Дверь между комнатами была из некачественной древесины и плохо прилегала к косяку. Через образовавшуюся щель в гримерную Нины проникал свет и доносился шум множества голосов. Одна девушка что-то возбужденно рассказывала на немецком языке. Другая рассмеялась в ответ.
«Они, должно быть, сидят за последними туалетными столиками… в конце ряда».
Нина припала к щели в двери. Видно нечетко, но вполне сносно. Тесная, захламленная комната. В центре круглая вешалка с театральным реквизитом. Вдоль стен туалетные столики, на зеркалах которых лампочки без абажуров. Всюду раскидана одежда и сценические костюмы. Около двадцати девушек в накрахмаленных белых пачках и с венчиками из белых перьев на головах. «Лебединое озеро». Точно. Нина знала, что один из балетмейстеров Большого театра работает в этом году в Берлине и уже успел поставить в этом сезоне балет Чайковского. Сегодня вечером будут исполнять второй акт.
Подумать только, пять лет назад Нина была одной из девушек-лебедей! Иногда ей казалось, что все это происходило только вчера: переживания во время поиска своего имени в списках выставленных в основном составе, радость от каждого незначительного продвижения вперед — от девушки-лебедя до молодого лебедя, от дублерши до второго состава. За эти годы ее жизнь кардинальным образом изменилась, ничего прежнего уже не осталось.
Совсем ничего.
Нине в голову пришла одна мысль, и она снова заглянула в соседнюю комнату. Две девушки разговаривали и смеялись. Судя по лицам, очень молоденькие. Наверное, только что из балетной школы.
Она попыталась сообразить, что же делать. Когда одна из девушек ушла, Нина сконцентрировала все внимание на второй, надеясь, что одного беглого взгляда окажется достаточным, чтобы понять, можно ли ей доверять. Что-то в выражении девичьих глаз подсказало Нине: «Надо попробовать». Времени на сомнения не осталось. Другая девушка может вернуться в любую секунду. Нина прижалась губами к щели.
— Т-с-с-с!
Девушка ее не услышала.
Мгновение поколебавшись, Нина позвала громче:
— Т-с-с-с!
Девушка услышала. Замерев, она посмотрела в сторону соседней гримерной. Нина чуть приоткрыла дверь.
— Ком! — прошептала она, надеясь, что немка ее поймет. — Шнэль!
На долю секунды она открыла дверь шире и высунулась, надеясь, что девушка ее узнает.
— Биттэ! Ком шнэль!
Отступив на шаг, Нина прикрыла дверь, боясь, что ее может заметить кто-то еще.

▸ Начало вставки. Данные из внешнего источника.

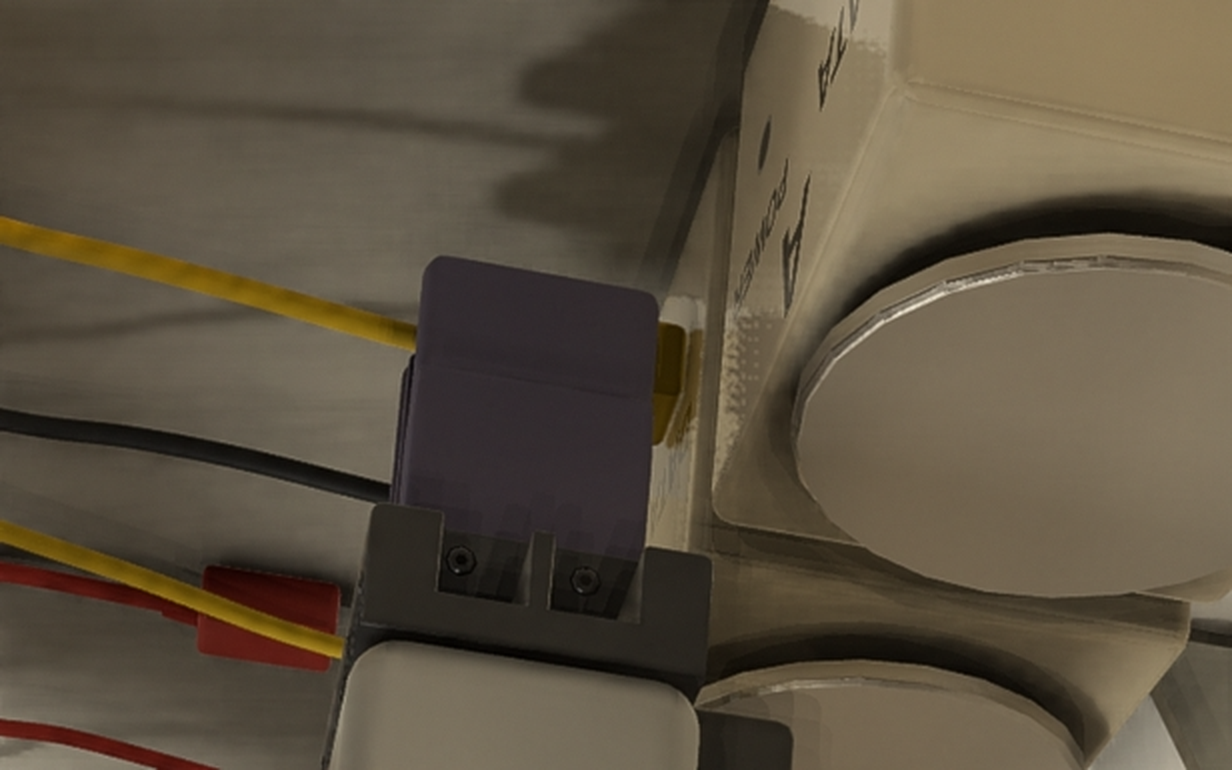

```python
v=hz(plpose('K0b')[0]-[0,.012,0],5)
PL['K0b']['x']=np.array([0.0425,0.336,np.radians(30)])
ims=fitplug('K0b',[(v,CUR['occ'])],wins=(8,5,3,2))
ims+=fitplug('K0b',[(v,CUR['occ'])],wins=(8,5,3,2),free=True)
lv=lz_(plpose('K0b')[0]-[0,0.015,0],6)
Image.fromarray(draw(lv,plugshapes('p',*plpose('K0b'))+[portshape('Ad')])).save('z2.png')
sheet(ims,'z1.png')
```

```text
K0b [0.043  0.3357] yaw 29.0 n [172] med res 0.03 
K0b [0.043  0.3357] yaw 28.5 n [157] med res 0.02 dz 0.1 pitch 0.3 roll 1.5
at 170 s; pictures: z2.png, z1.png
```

Сначала ничего не произошло, но потом с противоположной стороны двери послышался шепот. Говорили по-русски, но с сильным немецким акцентом.
— Что вам надо?
— Биттэ! Помогите мне. Биттэ! Идите сюда.

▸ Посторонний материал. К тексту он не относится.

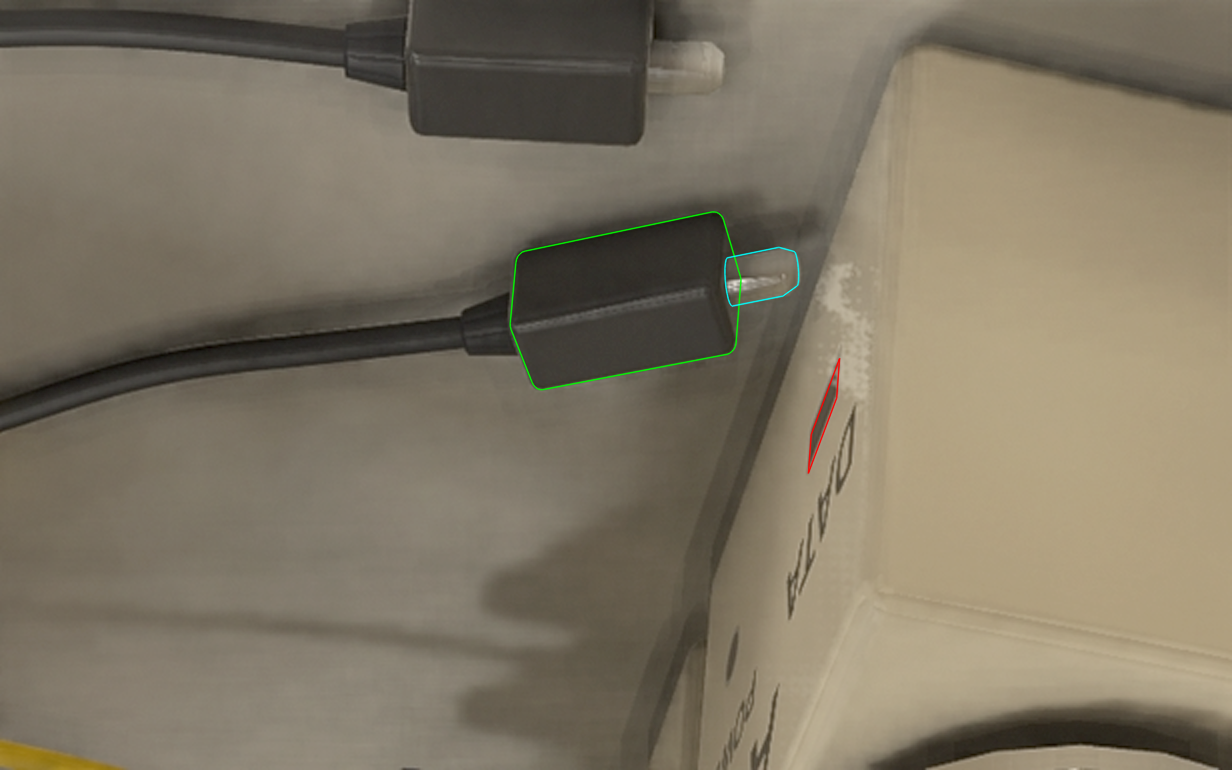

Схватив косметичку, Нина вытащила самый большой из бриллиантов, спрятанных в баночке. Обтерев крем, Нина слегка приоткрыла дверь и вытянула руку с лежащим на ладони драгоценным камнем.
— Я отдам его вам.
Немка остановилась у двери, делая вид, что поправляет складки трико, но ее глаза при виде бриллианта округлились. Прежде она ничего подобного наверняка не видела.
— Биттэ! — прошептала Нина. — Помогите мне.
После минутного промедления девушка, словно ящерка, проскользнула в Нинину гримерную. Дверь бесшумно закрылась за ней.
Квартира Дрю находилась в самом центре Бикон-Хилла. Даже элитное и дорогое жилье в этом районе отличалось относительной непритязательностью: маленькие комнаты, низкие потолки, старые водопроводные трубы и никаких прачечных в подвалах. В конце концов, это старейшая часть города, его исторический центр. Отсюда, через реку, одна остановка на метро до Кембриджа, рукой подать до Бэк-Бэй, а через Коммонвэлс-авеню — до Даунтаун-кроссинг, центрального торгового района. Стоя на выложенном красным кирпичом тротуаре и пытаясь найти фамилию Дрю на табличке над старинным дверным звонком, Григорий думал о том, что является звеном цепочки, протянувшейся из прошлого. Когда-то эта земля не была так густо заселена, узкие улочки не мостили булыжником, а кривые оконца не смотрели на мир стеклянными глазами. Сколько сбитых с толку, страдающих от безнадежной любви людей стояли до него на этом месте перед старым домом?